There are minor variations of those four lines in circulation. They are the wittiest and best-loved summing-up in verse of the British tradition of journalism – at its best, still the world’s finest, in our opinion, which might have been influenced by sprinkling with  baptismal water in this branch of the craft. Long before then, the poem was on a page of a school poetry textbook to which some of us, at post-Gutenberg, often turned for relief from galumphing deconstructions of poems unfortunate enough to have been put on the syllabus.

Will Robert Redford find a way to include Humbert Wolfe’s 1920s quatrain in his script — if there is any substance in the speculation about him giving Leveson and the phone hacking scandal the Hollywood treatment? A Redford film about the Inquiry — showing us what an outsider makes of the Icelandic saga it has become — could be a treat. A clip from a BBC interview with the actor-director in April is irresistible. His tone becomes wondering, almost awed, answering a question about his impressions on a first visit to London for 30 years:

I come here and I watch the Leveson Inquiry. And whatever’s going on — I’m sure there’s some savage stuff going on — but it’s done in such a dignified, calm, graceful way that I think, gee! this is really fascinating. Somebody’s killing somebody, here, but you’d never know it.

Italian-born Humbert Wolfe
wrote the most famous poem
about British journalism.
Photograph: National Portrait Gallery

The poet Humbert Wolfe also had a stranger’s acute powers of observation. He was born in Milan. His mother started life as Consuela Terraccini. His pen strokes captured the journalism and journalists of his adopted country while he worked at a day job in its civil service.

But even if one of Redford’s most famous roles was in All the President’s Men (1976) — playing the Woodward half of Watergate’s heroic ‘Woodstein’ partnership at The Washington Post — it is not the British press but the lawyers and gracious conventions of British law in action that captivated him. At a press conference on the same trip, a reporter asked if he was watching the proceedings and ‘hoping for the return of proper investigative journalism’ – following his complaints elsewhere about the increasing ‘triviality of media’. He replied:

I’ve been very impressed with the dignity and elegance with which the process has gone forward. People take their time speaking.
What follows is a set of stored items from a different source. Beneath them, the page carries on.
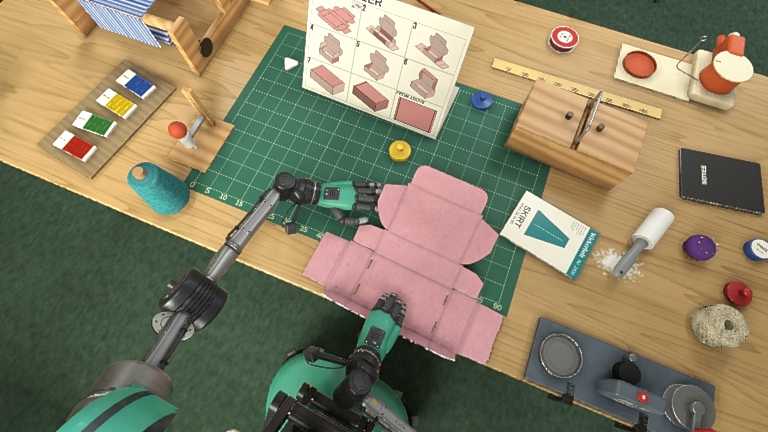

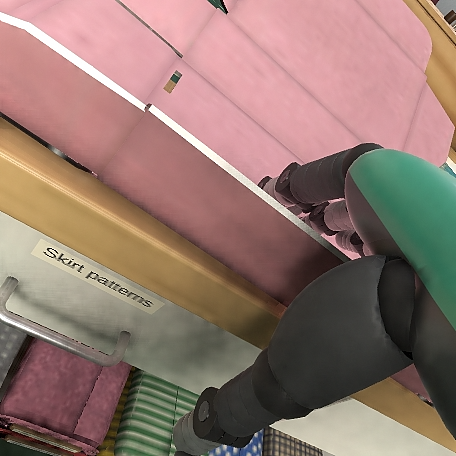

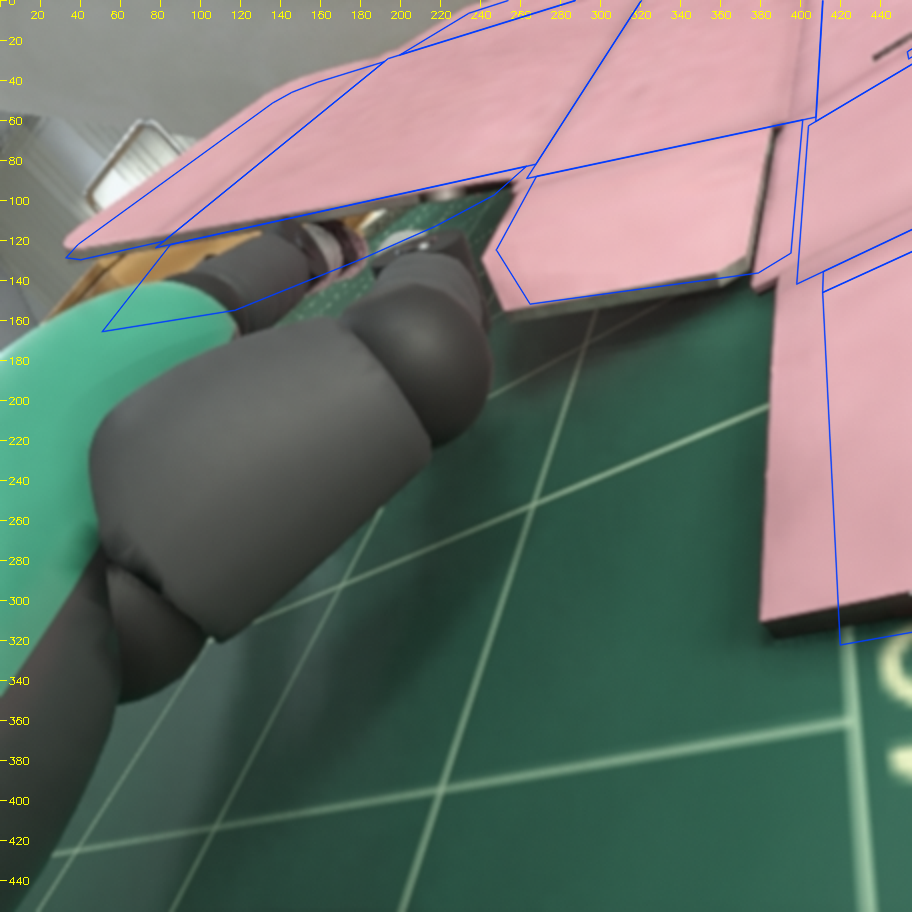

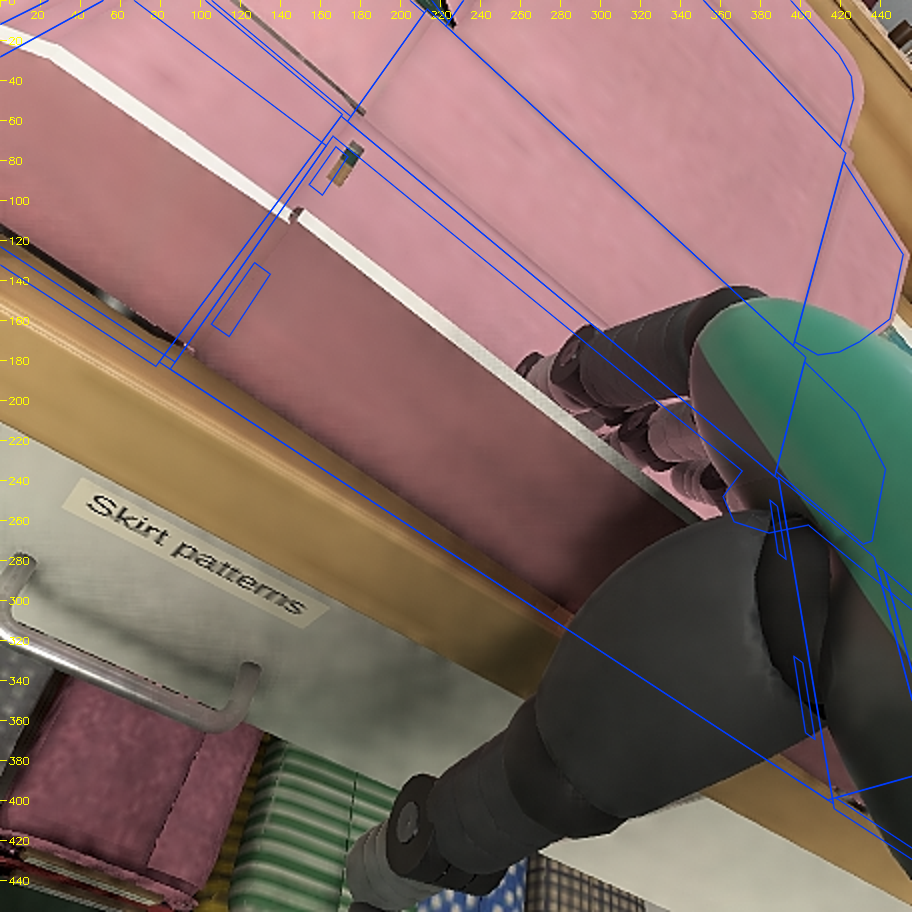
And in my country, things have become so accelerated and … so hyped up. … It’s sad for me to see because it blurs this more important part, which is, where are we going to find the truth? The democratisation of the internet has actually made truth harder to find — along with its positives.

Somehow, that vital qualification of his disappointment with democracy on the net was dropped from the Independent’s report of his remarks, with no indication of any omission. That paper, like the other broadsheets, never stops copying King Canute straining to command the sea to roll backwards – in its case, the evil digital sea of change obliging the 4th Estate to share its megaphone with new rivals.

Actually, Lord Justice Leveson and his chief counsel for the hearings, Robert Jay, have often struck post-Gutenberg as a brilliant pairing. In their uncannily well-coordinated forensic interrogation, they function like a legal Woodstein – even if not technically working as partners but in their distinct and separate roles. The background to their bravura performance could be an engaging part of the story, whenever Redford or someone else digs into it.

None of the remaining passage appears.